Tyler drew in a breath, enough to calm his runaway heart rate. Then he plucked his hat from the dirt, knocked off the dust and jammed it on his head as he moved into the center of the road..

“You damned near ran me down,” he yelled.

The horse tossed its head. The boy said nothing. Tyler tucked his hands into his back pockets and walked toward them.

“Hey, kid, did you hear me? I said—”

“I heard what you said.” The boy’s voice was low. There was an edge to it that suggested he was accustomed to giving orders. “You’re trespassing.”

“This is a public road.”

“It’s a private road. Or am I supposed to believe you opened the gate three miles back, walked under the arch and never noticed?”

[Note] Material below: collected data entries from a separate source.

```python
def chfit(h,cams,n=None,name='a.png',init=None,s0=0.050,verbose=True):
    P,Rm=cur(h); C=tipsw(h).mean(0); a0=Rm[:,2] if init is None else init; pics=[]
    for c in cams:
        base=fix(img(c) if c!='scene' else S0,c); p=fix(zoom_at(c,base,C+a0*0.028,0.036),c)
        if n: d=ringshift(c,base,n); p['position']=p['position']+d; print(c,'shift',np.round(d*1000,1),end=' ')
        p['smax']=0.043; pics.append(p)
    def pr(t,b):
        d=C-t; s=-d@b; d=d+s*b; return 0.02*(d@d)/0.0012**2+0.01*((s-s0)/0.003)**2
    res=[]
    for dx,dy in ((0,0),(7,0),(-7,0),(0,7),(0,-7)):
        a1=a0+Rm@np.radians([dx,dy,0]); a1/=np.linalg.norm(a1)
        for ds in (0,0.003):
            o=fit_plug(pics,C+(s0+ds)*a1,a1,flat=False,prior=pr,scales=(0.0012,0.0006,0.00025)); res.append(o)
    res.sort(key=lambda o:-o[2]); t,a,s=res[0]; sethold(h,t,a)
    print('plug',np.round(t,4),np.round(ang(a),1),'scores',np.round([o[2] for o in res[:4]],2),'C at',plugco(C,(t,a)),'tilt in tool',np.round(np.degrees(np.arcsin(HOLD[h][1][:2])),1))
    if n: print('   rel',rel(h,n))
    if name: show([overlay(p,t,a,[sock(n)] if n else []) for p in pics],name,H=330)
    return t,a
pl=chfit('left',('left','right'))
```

Tyler frowned. He hadn’t come through any gate that he knew of though he supposed it was possible, considering how lost in thought he’d been.

“Well? Is that your story, cowboy?”

Tyler’s frown deepened. The kid’s voice had an interesting quality to it, one that sent a funny sensation dancing along his spine. A couple of dark auburn curls had escaped from the baseball cap he was wearing. No, not dark auburn. Red, and chestnut; maple and even a touch of gold…

Holy hell. He must have been out in the sun longer than he thought. It would be a hot day at the North Pole before he cared one way or another about the sound of a boy’s voice, or the color of his hair.

The horse whinnied and danced sideways. “Did I say something that amuses you?” the boy asked coldly.